Milk-Valley set to be established in Mutasa district

By ZBC Reporter
SMALL-scale dairy farmers in Mutasa District are set to increase production following the commitment by the government to support their activities by establishing a milk-valley which will grow the industry amid increased demand for milk.
A teacher by profession who turned to farming upon retirement, Naboth Makunike enjoys his newfound job as he gets to reap the benefits of his agricultural enterprise.
Being a multi-award winner in dairy farming, Makunike says the secret behind having highly productive dairy cattle is feeding them right.
“My secret is passion for the cows and feeding them right. Most people do not understand this but that is the basis of having the best dairy herd. Most of my food is grown here,” he said.
Chairman of the Tsonzo Dairy, Washington Sagonda, said the industry requires adequate funding from both government and the private sector to ensure sustained growth.
“When the minister came, he promised us cattle and the cows came and it was a welcome development. The major challenge we are facing is that of production cost which is too high and if there are interventions put in place to lessen the costs then we will be able to produce more,” he said.
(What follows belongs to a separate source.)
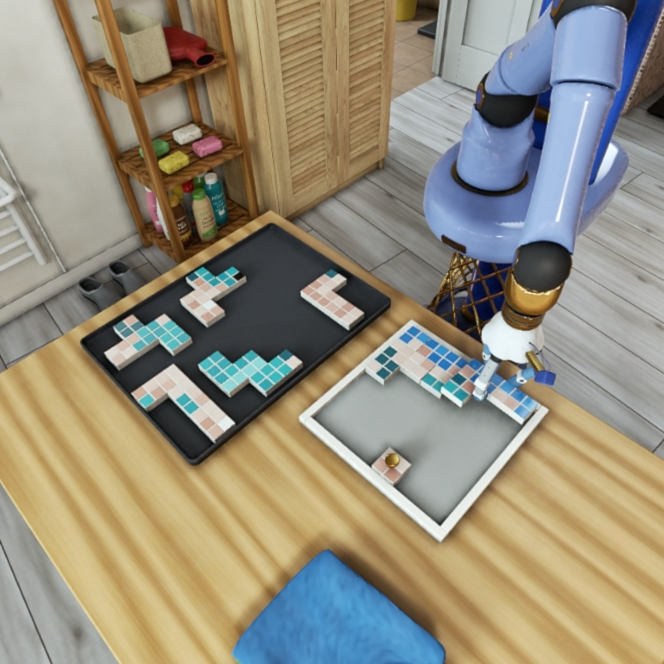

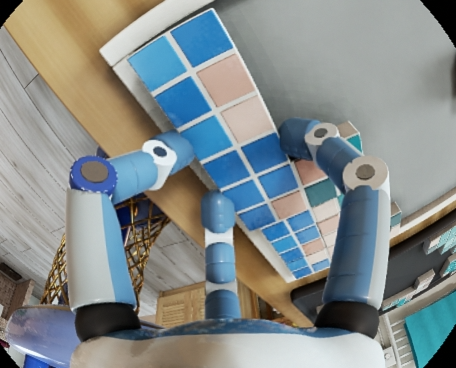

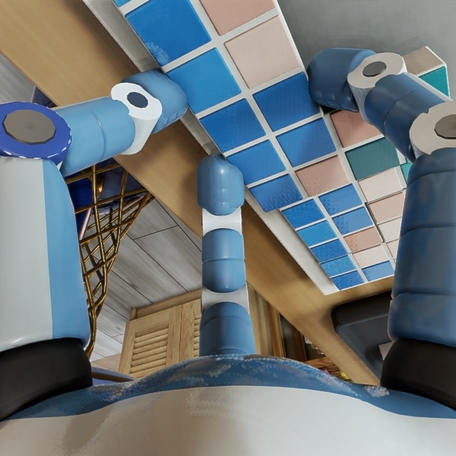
However, addressing the dairy farmers in Mutasa during her visit to appreciate their work, Manicaland Minister of State, Dr Ellen Gwaradzimba spoke on the need to invest more in the dairy industry to boost productivity.
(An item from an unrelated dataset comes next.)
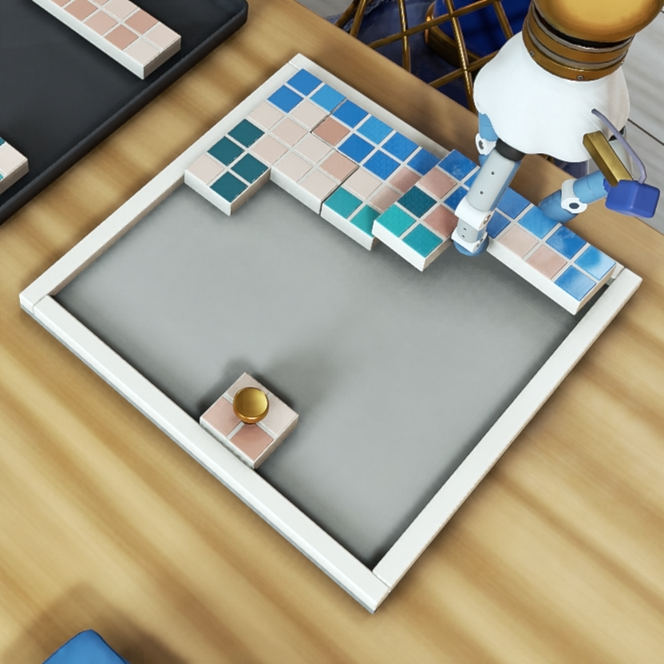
“Through the establishment of this milk valley it means we want to capacitate farmers who are already in dairy farming because our environment and the temperatures are ideal for milk production so it is imperative that dairy farming is taken seriously,” said Dr Gwaradzimba.
At peak, the nation had a dairy herd of 192 thousand which produced over 150 million litres annually.
Currently, production is at about 75 million litres from a dairy herd that is slightly above 32 000.